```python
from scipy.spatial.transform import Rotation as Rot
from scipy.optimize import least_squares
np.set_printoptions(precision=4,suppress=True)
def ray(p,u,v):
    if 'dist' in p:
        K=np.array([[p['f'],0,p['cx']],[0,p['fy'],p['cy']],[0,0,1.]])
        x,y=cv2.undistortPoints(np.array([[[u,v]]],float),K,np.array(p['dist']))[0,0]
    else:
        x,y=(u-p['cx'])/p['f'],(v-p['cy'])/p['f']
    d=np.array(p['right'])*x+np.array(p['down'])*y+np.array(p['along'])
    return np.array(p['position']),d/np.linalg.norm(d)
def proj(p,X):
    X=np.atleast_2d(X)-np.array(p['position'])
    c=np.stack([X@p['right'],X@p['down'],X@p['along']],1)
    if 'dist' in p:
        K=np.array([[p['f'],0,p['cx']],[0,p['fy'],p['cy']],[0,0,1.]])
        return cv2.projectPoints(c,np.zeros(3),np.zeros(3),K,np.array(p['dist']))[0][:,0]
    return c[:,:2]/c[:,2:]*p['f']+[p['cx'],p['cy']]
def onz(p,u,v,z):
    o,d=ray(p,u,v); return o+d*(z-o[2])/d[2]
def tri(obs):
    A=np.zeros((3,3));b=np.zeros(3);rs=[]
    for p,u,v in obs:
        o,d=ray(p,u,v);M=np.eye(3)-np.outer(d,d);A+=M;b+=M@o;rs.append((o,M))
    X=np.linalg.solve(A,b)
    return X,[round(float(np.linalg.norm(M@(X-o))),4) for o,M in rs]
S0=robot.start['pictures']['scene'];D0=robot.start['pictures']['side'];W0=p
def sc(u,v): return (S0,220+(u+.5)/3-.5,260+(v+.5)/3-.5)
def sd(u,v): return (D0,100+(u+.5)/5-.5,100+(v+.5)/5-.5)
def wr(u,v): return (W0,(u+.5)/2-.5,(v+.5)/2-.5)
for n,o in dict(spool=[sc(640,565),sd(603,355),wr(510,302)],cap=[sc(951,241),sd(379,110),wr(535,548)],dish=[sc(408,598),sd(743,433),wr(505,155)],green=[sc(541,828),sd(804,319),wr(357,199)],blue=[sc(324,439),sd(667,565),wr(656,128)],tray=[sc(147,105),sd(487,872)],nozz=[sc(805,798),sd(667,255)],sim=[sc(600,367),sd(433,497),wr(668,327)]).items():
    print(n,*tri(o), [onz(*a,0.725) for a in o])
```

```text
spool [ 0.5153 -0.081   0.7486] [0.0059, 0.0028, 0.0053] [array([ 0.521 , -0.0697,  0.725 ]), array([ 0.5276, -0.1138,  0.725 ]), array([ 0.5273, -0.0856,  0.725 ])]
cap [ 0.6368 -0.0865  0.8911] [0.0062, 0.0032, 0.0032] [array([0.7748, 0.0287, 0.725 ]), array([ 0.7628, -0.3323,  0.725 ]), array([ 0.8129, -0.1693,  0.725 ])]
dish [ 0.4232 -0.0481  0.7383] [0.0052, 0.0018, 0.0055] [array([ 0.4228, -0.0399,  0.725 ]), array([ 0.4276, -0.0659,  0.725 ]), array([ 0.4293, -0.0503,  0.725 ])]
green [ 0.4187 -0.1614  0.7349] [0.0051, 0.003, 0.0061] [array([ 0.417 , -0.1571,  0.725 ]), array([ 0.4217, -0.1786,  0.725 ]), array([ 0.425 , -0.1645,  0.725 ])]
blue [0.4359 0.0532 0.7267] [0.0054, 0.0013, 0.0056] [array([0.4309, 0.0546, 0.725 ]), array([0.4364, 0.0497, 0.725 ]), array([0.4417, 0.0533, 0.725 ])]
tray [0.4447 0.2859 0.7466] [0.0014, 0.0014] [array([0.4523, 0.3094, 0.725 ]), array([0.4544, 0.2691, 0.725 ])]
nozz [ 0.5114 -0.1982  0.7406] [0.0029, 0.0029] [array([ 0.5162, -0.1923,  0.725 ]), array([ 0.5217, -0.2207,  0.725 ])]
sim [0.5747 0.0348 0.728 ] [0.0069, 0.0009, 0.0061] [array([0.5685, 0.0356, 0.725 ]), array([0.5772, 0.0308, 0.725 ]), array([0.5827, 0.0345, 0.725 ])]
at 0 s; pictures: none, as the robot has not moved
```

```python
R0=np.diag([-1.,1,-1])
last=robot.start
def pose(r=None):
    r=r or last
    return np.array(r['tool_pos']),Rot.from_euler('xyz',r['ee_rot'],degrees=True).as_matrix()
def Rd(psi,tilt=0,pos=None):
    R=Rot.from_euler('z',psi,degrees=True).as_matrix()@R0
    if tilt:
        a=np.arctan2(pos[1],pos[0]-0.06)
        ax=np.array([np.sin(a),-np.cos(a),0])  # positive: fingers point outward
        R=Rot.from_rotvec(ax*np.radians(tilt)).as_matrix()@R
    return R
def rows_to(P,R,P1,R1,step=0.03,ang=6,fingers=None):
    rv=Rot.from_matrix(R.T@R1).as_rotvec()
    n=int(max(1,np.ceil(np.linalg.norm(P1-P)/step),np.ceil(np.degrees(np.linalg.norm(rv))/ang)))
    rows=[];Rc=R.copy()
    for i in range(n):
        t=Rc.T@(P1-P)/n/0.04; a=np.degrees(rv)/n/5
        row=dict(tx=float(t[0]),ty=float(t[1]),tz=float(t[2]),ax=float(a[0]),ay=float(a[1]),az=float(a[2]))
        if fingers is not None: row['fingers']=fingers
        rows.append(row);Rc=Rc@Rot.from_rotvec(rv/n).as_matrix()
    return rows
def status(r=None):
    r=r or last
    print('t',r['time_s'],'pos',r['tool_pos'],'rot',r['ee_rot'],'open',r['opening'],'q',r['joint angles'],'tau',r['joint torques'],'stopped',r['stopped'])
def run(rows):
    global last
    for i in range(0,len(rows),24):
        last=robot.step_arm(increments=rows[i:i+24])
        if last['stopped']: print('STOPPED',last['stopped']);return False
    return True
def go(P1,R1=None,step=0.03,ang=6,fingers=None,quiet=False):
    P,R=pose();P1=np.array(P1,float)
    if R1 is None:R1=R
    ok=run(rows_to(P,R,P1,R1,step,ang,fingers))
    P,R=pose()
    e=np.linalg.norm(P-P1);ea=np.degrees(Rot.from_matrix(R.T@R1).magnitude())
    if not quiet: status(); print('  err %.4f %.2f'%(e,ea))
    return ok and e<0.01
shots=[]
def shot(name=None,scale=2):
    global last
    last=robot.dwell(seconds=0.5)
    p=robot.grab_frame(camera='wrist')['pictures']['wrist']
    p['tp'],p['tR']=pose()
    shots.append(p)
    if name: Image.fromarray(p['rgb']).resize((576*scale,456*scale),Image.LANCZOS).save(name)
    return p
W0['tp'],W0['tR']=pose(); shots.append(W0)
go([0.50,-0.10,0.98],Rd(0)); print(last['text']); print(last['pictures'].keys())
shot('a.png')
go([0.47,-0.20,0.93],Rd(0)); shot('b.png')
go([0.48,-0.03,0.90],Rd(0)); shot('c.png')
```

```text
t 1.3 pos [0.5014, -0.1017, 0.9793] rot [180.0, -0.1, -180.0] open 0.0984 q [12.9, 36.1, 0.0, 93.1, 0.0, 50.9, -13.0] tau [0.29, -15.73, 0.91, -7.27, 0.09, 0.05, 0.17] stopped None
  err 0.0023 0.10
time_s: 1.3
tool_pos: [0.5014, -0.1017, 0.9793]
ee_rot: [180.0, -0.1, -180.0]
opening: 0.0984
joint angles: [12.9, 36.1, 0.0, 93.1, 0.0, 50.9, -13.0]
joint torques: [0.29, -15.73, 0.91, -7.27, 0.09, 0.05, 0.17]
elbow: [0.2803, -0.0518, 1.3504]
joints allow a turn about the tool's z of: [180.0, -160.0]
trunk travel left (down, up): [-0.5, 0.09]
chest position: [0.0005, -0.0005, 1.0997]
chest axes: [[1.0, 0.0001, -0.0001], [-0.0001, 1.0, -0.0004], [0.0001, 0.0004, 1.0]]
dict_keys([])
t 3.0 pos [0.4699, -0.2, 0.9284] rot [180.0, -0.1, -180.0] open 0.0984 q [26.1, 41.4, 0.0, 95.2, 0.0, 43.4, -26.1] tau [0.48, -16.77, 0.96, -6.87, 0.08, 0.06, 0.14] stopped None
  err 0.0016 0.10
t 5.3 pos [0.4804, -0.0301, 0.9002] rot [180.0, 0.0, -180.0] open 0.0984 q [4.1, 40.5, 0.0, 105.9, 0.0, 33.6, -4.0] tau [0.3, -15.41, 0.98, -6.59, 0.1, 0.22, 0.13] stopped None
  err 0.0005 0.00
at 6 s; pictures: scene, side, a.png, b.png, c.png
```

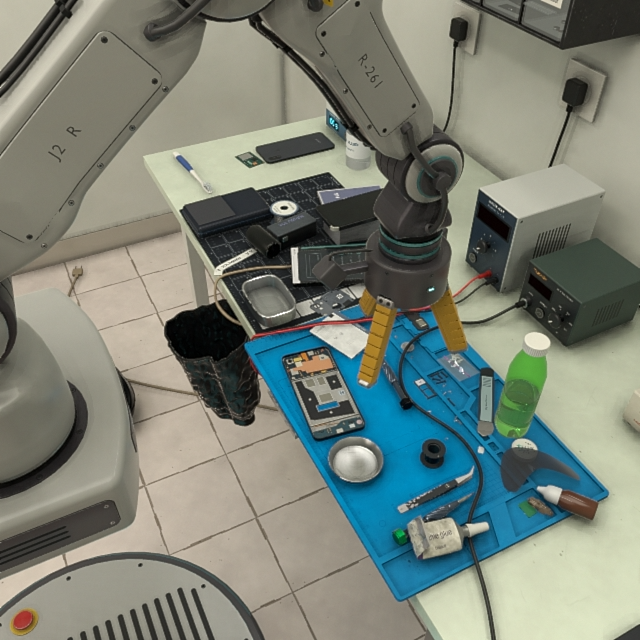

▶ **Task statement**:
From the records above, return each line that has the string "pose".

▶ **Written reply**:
def pose(r=None):
    P,R=pose();P1=np.array(P1,float)
    P,R=pose()
    p['tp'],p['tR']=pose()
W0['tp'],W0['tR']=pose(); shots.append(W0)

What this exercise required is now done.